Suicide Spaceships & Stockings Full of Funerals | 4M #13

ENJOY Funeral Industry News Lighter Side December 12, 2021
Morticians 4M #13

Suicide Spaceships & Stockings Full of Funerals | 4M #13

Welcome to the thirteenth edition of Morticians’ Monday Morning Mashup, where we’ll serve up bite-sized, easily-digestible nuggets of the deathcare news you need to crush conversations in the week ahead. Bon appetit!

No, This Futuristic Swiss Suicide Pod Doesn’t Kill You By Launching You Into Space

Switzerland is one of a handful of countries that legally allows physician-assisted suicide (as do Germany, Luxembourg, and Canada), so it’s no surprise that the handy folks who brought us the pocketknife that does everything have come up with an efficient way to do yourself in. It’s called “Sarco” and it’s the brainchild of a company called Exit International (!). The pod itself is created using a 3D printer and works by slowly removing oxygen from the air, leading to the passenger’s unconsciousness and death. You can read more about it here, but don’t look for the pod to arrive in the states anytime soon. Only two prototypes currently exist, and one of those is in a museum.

Deathcare UNProfessional

In March 2020, the Tennessee Department of Commerce & Insurance Division began investigating former funeral director and embalmer Reid Van Ness for not shipping bodies of deceased Hispanic individuals to their countries of origin as promised despite accepting payment from their families. Last week the Department issued a consumer alert alleging Van Ness — who surrendered his licenses during the investigation — was reaching out to Spanish-speaking families and offering his services.

As if that wasn’t bad enough, though, Van Ness actually issued the following statement to a Nashville news station reporting on the alert: “The news release is nonsense. The board of funeral directors and embalmers likes to put the cart before the horse. One, I do not solicit funerals from anyone. People within the Hispanic community call me, I don’t call them. It may be for help in obtaining funeral and or cremation services or resources to find rental or utility funds. The problem here is politically based and driven by the funeral directors not getting my referrals are upset. They don’t want to help these families. It’s too much trouble or they just want their money. Haters are haters. May God bless them.” Just … Wow.

Get Ready: “DeathTok” Is Now Officially a Thing

Last December Connecting Directors writer Diana Ionescu educated us on the growing number of morticians taking to TikTok to share their thoughts on all things death and embalming. If you thought that was a temporary fad, though, think again. “DeathTok,” as Mimi the Mortician has dubbed the phenomenon, is growing faster than you can say hashtag death positive. And it’s not just TikTok; funeral directors and embalmers on YouTube, Twitter, Instagram, and online magazines (like Wired Magazine’s “resident death expert” Victor M. Sweeney) are fascinating fans with their knowledge. People have questions about what happens when you die, and they’re not afraid to ask them — especially behind the veil of social media. Would you consider taking to TikTok to share what you know, or perhaps hosting a Reddit AMA? IMHO, it couldn’t hurt, if done well. What do you think?

Scots Want to Put Something Special in Stockings This Christmas

Looking for a unique holiday marketing idea? How about offering funeral gift cards! Imagine the look on Grandma’s face on Christmas morning when she finds a certificate for her prepaid funeral under her tree. Fosters Family Funeral Directors, which has 26 funeral homes across Scotland, believes that now, “at a time of year when thoughts turn to our loved ones, could the most thoughtful gift ease financial worries?” That gift, of course, is a prepaid funeral plan. What can we say — it’s definitely thinking outside the traditional marketing box, and fills the bill as a unique gift for that person who has everything.

Maybe the “Pizza Hut of Caskets” is a Better Tagline?

You may have seen what Vice calls the “modest avalanche of press” that Titan Caskets has generated over the past few months.

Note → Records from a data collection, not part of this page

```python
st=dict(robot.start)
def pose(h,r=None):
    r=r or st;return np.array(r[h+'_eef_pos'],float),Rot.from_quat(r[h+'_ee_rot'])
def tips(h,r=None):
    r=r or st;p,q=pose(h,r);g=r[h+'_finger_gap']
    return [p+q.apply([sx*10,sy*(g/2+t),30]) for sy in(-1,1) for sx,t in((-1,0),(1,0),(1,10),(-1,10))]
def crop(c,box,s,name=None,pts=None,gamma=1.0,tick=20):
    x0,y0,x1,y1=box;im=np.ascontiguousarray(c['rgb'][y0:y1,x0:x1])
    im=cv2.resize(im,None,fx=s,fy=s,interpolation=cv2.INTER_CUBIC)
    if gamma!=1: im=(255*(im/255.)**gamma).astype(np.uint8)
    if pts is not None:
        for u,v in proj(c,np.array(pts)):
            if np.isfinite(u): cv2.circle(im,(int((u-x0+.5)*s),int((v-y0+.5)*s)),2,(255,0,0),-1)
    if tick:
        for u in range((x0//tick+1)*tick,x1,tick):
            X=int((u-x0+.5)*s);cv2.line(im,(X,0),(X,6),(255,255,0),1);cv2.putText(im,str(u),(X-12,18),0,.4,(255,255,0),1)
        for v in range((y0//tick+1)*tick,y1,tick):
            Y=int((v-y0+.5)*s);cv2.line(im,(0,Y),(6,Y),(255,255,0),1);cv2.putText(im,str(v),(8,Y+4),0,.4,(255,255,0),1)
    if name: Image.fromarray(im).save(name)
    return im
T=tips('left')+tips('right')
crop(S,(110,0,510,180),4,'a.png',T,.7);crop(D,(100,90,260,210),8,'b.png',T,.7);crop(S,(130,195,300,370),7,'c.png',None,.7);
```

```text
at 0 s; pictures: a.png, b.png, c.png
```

Perhaps what you missed, though, was the roasting the company is taking on social media for calling itself the “Warby Parker of caskets.” If you’re not familiar with the online version of the eyeglass company, it’s famous for letting you order multiple pairs of spectacles and sending back the ones that don’t work. As the Twitterverse has hilariously explained, that’s NOT how a casket selection works. Just check out this post:

BTW, to be “5150’ed” is to be involuntarily detained for a 72-hour psychiatric evaluation — which your friends and family may actually consider for you if you order five caskets, try them out, and send four back.